Hi everyone, my name is Matthew, I'm an international student studying maths and physics courses in Berkeley. If anyone is in PY105, PY137B or PY112 then cool! Let me know if you want to chat about anything in those subjects :) (or in this course, of course)

Although 'Math' is literally in my name, I believe it probably has measure 0. (Though I haven't been able to prove this…)

Note: In this passage, the terms L-integral, L-measurable refer to Lebesgue integral, Lebesgue measurable etc.

Intuitively, the integral of a function $f: \mathbb{R} \rightarrow \mathbb{R}$ is the area between the graph of the function and the x-axis. In order to apply our notions of measure to integration, it makes sense that we first define integrals to output positive reals, just like a measure. Therefore we focus on functions $f: \mathbb{R} \rightarrow [0,\infty)$ which, intuitively at least, should return a positive real after integration.

It is then very natural to proceed with the definition of the Lebesgue integral, which should bring measure and integration together. We first define the Undergraph $\mathcal{U}$ of $f$: $$\mathcal{U}f = \{(x,y) \in \mathbb{R} \times [0,\infty) : 0 \leq y < f(x)\}$$

Then we simply allow the Lebesgue integral to equal: $$\int f = m (\mathcal{U}f)$$

Clearly, for the integral to be defined, $\mathcal{U}f$ must be L-measurable. In which case, $f$ is called a L-measurable function.

As Rasmus Pallisgaard has correctly pointed out, we drop the $dx$ that we usually see in Riemann integration, since we not simply adding boxes of thickness $dx$. As a side note, if $\mathcal{U}f$ is indeed measurable, $m (\mathcal{U}f) = m^* (\mathcal{U}f)$. Thus we are in a sense still just adding boxes, and likely ones that have infinitesimal dimensions.

We can introduce another property, namely that $f$ is a L-integrable function if it both L-measurable, and if its L-integral is finite. Personally, I think the name isn't very appropriate, since it is still possible to find the L-integral of a non-L-integrable function, only the answer is not finite.

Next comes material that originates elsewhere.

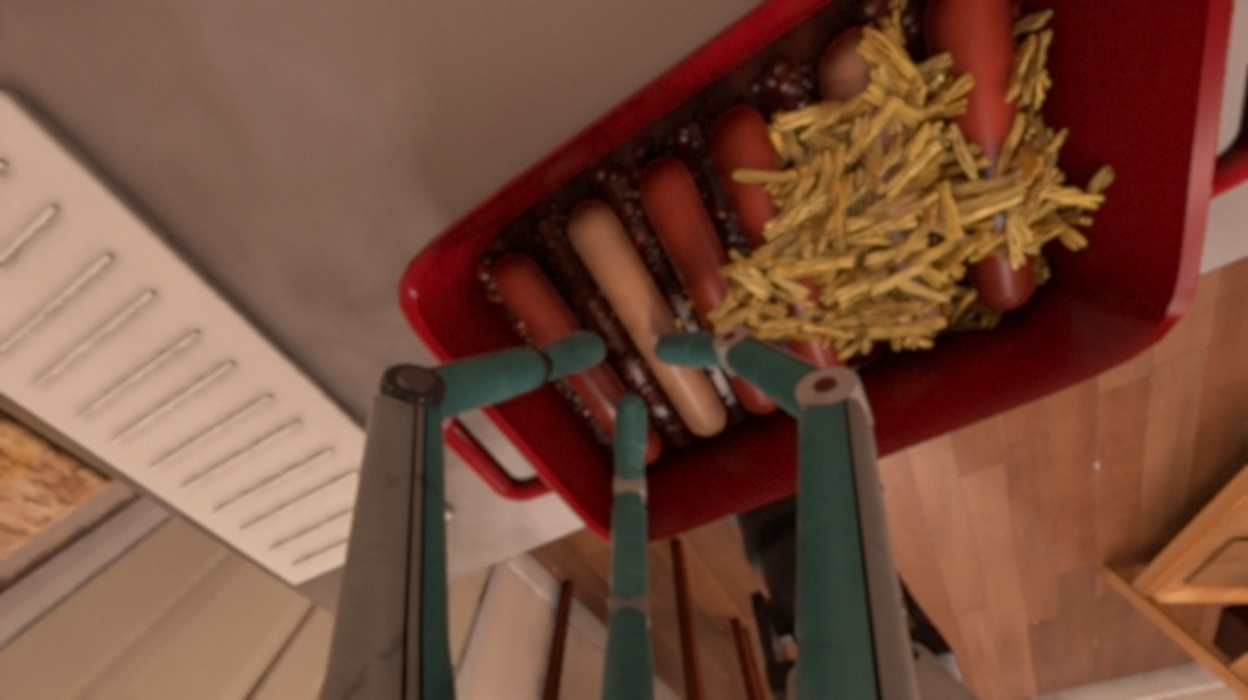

A significant practical advantage L-integration has over Riemann integration is that it can work with a much wider scope of functions. For instance, Riemann integration can't handle a function that is discontinuous at an uncountable number of points, however L-integration can deal with this no problem, so long as the undergraph is L-measurable. An L-integrable function can also be unbounded, so long as the L-measure of the undergraph converges to a finite value.